В своем кризисе он бросал вызов судьбе, которая подарит ему ровно «еще пять лет», хотя и не позволит «обеспечить преемственность».
Все годы совместной жизни — уже тридцать три — Троцкий с Натальей никогда не были так одиноки, как в эти одиннадцать месяцев в Домене. Одиночество и страдания делали их еще ближе друг к другу. В трагические часы, говорил он, его «всегда восхищали таившиеся в ней духовные запасы». Их любовь пережила и триумф, и поражение; и приятные воспоминания прошлого счастья прорывались даже сквозь сегодняшний мрак. Ее лицо покрывалось морщинами и становилось напряженным от беспокойства и тревоги, и он с болью думал о ее яркой, веселой и дерзкой юности. «Сегодня во время прогулки мы поднялись на холм.
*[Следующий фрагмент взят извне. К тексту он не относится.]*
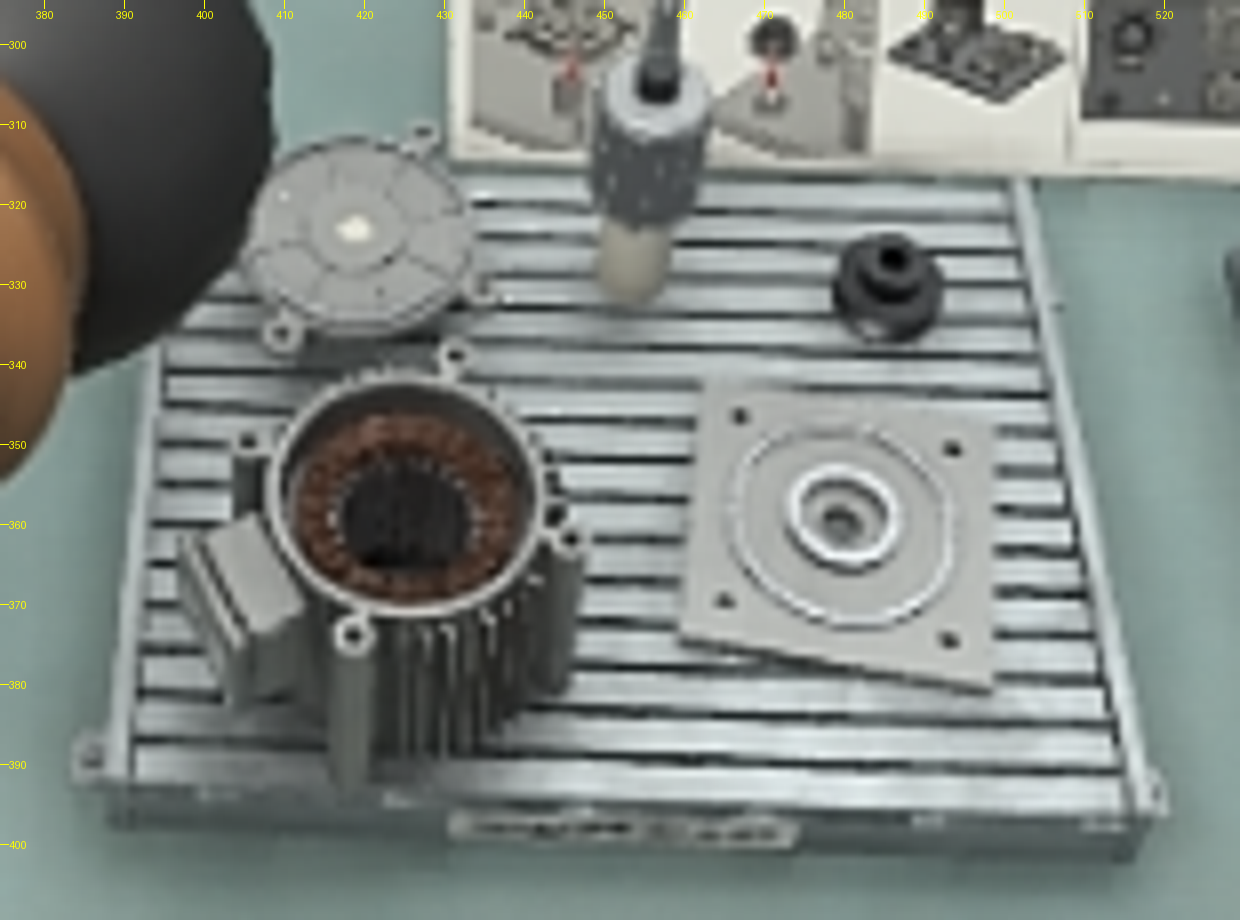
Наталья утомилась и неожиданно села, побледнев, на сухую листву… Даже теперь она идет красиво, без устали, а ее походка все еще молода, как и вся ее фигура. Но за последние два месяца ее сердце время от времени барахлит. Она слишком много работает… [она] совершенно неожиданно присела — явно не могла идти дальше — и сконфуженно улыбнулась. Как остро мне стало жаль ее юности…» Она несла свой крест со спокойной силой духа, а ее жизнь была целиком поглощена его жизнью. Каждая проносившаяся над ним буря сотрясала и ее, каждый поток его чувств пропитывал и ее существо, а каждый отсвет его мысли отражался и в ней. Она не была для него политическим товарищем, каким была для Ленина Крупская, потому что бездетная Крупская была политическим сотрудником по праву и сидела в Центральном комитете партии. Наталья не только была менее активна, но и менее политически мысляща. «Хотя она и интересовалась мелкими фактами повседневной политики [это слова Троцкого], она обычно не могла сложить их в единое целое». Любящий муж не мог более ясно выразить сомнения в политической рассудительности жены. Но это было не столь важно: «Когда политика заходила вглубь и требовала полного ответа, Наталья всегда находила в своей внутренней музыке нужную ноту».